El Museo Thyssen-Bornemisza revisa en una amplia exposición la obra del artista noruego más allá de sus obras icónicas y, a la vez, la editorial Nórdica reúne en un volumen parte de su explosiva obra escrita
Del pintor noruego Edvard Munch (1863-1944) sabemos que le robó el grito al gran silencio y que la mala fortuna le hizo sombra desde la infancia (huérfano de madre, de hermana): "Enfermedad, locura y muerte fueron los ángeles que rondaron mi cuna". Su pintura alcanzó el punto de combustión en un expresionismo que no quiso ser inocente (que no pudo serlo), venía de la impaciencia pura del que le exige a la vida más metralla.
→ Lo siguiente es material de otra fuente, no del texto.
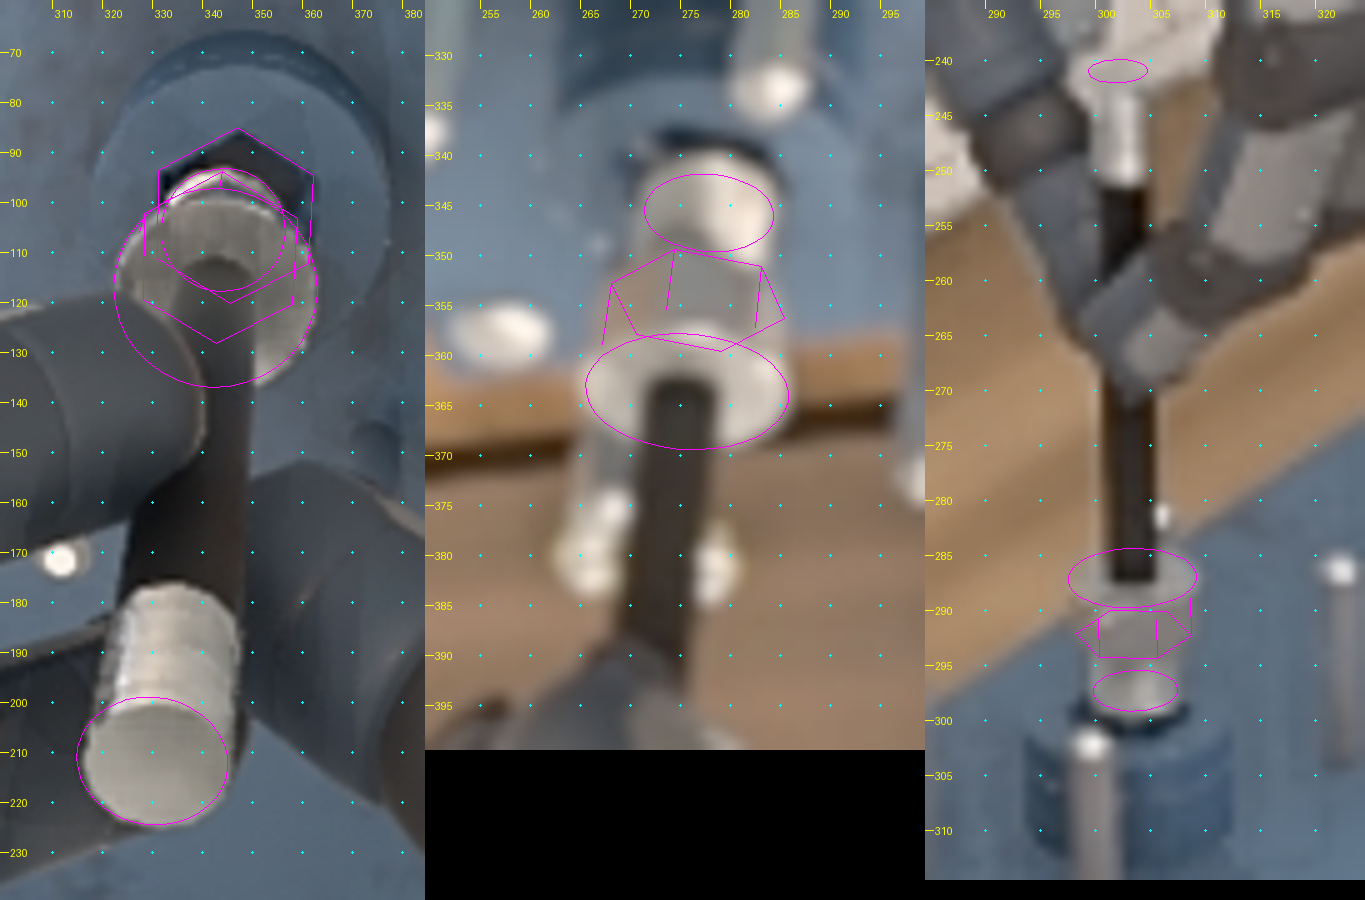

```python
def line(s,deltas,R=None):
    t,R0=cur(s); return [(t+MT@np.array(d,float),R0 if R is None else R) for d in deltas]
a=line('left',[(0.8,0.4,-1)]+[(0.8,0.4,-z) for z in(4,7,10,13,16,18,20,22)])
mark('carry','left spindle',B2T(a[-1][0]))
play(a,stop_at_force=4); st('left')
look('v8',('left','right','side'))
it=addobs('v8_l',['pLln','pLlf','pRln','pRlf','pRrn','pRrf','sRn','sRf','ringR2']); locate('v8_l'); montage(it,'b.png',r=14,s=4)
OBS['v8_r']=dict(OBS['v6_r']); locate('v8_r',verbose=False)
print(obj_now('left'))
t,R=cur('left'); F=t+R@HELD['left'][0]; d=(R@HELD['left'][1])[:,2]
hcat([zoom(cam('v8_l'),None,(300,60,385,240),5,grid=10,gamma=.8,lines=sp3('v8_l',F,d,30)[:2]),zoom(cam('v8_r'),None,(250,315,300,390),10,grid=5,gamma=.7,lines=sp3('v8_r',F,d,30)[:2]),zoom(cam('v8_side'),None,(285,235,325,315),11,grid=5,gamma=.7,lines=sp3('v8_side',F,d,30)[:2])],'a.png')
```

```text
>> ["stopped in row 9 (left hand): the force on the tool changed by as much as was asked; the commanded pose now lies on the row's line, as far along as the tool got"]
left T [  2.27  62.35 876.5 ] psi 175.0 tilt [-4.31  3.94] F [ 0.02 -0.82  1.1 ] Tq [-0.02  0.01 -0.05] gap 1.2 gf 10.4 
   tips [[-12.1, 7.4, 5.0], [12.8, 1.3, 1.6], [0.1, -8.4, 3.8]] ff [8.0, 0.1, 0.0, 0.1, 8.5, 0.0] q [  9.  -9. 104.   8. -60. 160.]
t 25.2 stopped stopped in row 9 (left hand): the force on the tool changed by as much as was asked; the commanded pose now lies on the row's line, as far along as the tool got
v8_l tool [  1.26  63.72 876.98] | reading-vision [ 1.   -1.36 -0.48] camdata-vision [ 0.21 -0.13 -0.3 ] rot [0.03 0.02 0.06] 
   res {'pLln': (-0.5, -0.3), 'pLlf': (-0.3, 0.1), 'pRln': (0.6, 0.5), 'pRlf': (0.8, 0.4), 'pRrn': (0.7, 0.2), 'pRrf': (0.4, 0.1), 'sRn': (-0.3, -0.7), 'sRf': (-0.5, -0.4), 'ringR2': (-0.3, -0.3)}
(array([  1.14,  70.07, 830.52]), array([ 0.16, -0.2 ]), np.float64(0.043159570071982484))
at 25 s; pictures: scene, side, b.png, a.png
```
En la familia sólo quedaron el joven aprendiz de pintor y un padre abducido por una fe radical: "Mi padre tenía un carácter sumamente nervioso, además estaba tan obsesionado con la religión, era psiconeurótico. De él heredé la semilla de la maldad. El miedo, la pena y la muerte estuvieron a mi lado desde el día que nací". Así comienza todo, sometido a muchos vaivenes inestables.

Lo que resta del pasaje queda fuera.